Leckie soon combined with Troisi, but there too many red shirts at the back. Son misfired a free kick in the eighty-third minute and failed to get on the end of a long ball from a counter-attack two minutes later. More excellent Korean defending denied Troisi and Luongo just before the end of regulation time, and a tired Socceroo outfit was vulnerable to a well-timed counter-attack. Captain Ki Sung-yueng picked out the ever-dangerous Son, who equalised in the first minute of injury time.

The talking heads were talking about Iran in 1997 and Uruguay in 2001 and Japan in 2011, but this blog kept the faith. We would win it – we would just need to wait another thirty minutes.

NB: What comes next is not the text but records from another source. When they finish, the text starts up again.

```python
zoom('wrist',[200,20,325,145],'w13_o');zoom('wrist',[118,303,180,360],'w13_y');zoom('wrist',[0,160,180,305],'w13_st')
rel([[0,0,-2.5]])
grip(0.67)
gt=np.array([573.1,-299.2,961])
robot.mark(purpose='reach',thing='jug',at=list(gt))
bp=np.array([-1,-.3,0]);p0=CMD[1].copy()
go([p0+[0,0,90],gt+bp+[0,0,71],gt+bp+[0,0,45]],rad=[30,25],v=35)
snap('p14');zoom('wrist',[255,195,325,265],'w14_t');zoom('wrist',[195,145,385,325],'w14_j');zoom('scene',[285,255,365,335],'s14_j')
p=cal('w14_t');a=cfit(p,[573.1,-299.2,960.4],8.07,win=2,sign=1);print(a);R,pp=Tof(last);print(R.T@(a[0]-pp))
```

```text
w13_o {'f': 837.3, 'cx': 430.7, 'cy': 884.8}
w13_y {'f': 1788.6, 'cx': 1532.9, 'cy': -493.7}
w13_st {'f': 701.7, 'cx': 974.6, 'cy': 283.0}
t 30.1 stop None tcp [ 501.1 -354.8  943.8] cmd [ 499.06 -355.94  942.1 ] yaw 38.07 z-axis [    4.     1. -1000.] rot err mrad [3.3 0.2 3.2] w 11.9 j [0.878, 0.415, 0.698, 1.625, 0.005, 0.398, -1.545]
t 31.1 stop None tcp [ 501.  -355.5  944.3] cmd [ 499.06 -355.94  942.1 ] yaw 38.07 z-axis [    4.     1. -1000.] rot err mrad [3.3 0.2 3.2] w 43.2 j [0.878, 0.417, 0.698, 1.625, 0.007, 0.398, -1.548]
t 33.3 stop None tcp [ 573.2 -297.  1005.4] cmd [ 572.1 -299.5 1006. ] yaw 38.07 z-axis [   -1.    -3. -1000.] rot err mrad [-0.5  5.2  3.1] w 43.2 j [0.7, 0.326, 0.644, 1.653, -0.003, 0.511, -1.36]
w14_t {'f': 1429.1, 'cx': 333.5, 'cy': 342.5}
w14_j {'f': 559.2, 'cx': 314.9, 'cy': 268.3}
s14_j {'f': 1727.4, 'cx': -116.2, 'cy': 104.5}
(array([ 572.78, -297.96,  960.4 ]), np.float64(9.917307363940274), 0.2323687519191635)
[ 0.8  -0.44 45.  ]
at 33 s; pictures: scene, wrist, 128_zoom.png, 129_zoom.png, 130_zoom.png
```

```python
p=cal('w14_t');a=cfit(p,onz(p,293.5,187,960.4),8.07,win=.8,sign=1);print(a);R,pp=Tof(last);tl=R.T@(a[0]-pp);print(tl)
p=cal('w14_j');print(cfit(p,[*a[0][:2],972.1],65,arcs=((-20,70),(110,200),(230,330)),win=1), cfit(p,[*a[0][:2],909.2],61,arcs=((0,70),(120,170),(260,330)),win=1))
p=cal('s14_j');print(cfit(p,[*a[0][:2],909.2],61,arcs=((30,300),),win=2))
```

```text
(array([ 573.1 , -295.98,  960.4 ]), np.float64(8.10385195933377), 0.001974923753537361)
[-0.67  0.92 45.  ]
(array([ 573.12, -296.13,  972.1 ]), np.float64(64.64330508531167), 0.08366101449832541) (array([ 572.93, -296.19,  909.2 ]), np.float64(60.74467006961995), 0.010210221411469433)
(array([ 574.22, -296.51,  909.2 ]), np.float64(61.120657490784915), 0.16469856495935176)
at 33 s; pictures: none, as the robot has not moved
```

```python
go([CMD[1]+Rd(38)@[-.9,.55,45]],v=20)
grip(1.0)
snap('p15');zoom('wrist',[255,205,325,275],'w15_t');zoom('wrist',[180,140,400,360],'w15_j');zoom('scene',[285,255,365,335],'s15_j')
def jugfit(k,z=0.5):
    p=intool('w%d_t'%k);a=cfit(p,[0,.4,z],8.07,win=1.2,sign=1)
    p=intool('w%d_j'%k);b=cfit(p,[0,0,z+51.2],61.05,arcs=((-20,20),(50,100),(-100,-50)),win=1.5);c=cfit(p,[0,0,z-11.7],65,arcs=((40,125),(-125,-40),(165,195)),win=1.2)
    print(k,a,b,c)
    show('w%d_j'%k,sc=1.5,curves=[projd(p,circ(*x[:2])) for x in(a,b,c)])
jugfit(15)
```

Luongo was pinged for a handball, then couldn’t get his pass through to Troisi, then Jedinak shot over the bar. Ryan denied Son at the other end. In the final minute of the first period, Jurić was boxed in by a flock of braying Korean defenders, chiefly Kim Jin-su, at the point where the line marking the y-axis of the penalty area is perpendicular to the goal line. He managed, somehow, to keep the ball both in play and away from his opponents, and hit a perfect pass across the face of goal for Troisi to hammer home.

There were another fifteen minutes, and with los diablos rojos constantly pressing and three Socceroo defenders on yellow cards, there were no guarantees that the home side could hold out. Ki made it a little bit easier for us when he had a free kick inside his own half and decided to waste the opportunity by going for the long-range shot. In the one hundred and fourteenth minute there was piece of Australian sporting déjà vu, when the Geelong-born Špiranović blocked a Korean attack in a matter reminiscent of Matthew Scarlett’s famous toe-poke to deny St. Kilda in the dying moments of the 2009 Grand Final.

The men from the peninsula still weren’t finished. Ryan was again called upon to save a speculative set piece in the one hundred and nineteenth minute, and the tension of the final added minute was only relieved by an offside call. ‘In Ange We Trust’ read a banner in the stands, and after years of underachievement under fly-by-night foreign coaches preaching totaalvoetbal while timidly parking the bus, our trust in the man from South Melbourne was rewarded.

Ryan and Luongo were rewarded by being named as goalkeeper and player of the tournament respectively. The former, whose Club Brugge team are seven points clear of Anderlecht at the top of the Pro League, has been scouted by Liverpool, but surely the latter must now be headed for greener pastures than the County Ground. The former Oceanians lifted the Asian Cup to the strains of We Are The Champions – sung, of course, by Freddie Mercury, native of Zanzibar, who are members of the Confédération Africaine de Football but not of FIFA.

Postecoglou may have been getting ahead of himself after the match when he speculated that an Asian nation may soon challenge the European-South American stranglehold on the World Cup. Nonetheless, he has brought us a step closer to that dream, and this Socceroo team have taken a tournament of which few in this country were aware and placed it at the centre of the Australian sporting consciousness. Bring on 2019!

Australia 2 (Massimo Luongo 45’; James Troisi 105’) – South Korea 1 (Son Heung-min 90+1’) (a.e.t.)

Cautions: Ivan Franjic (Aust.) 6’; Jason Davidson (Aust.) 41’; Matthew Špiranović (Aust.) 59’; Mile Jedinak (Aust.) 66’; Robbie Kruse (Aust.) 68’

Man of the match: Trent Sainsbury (Aust.)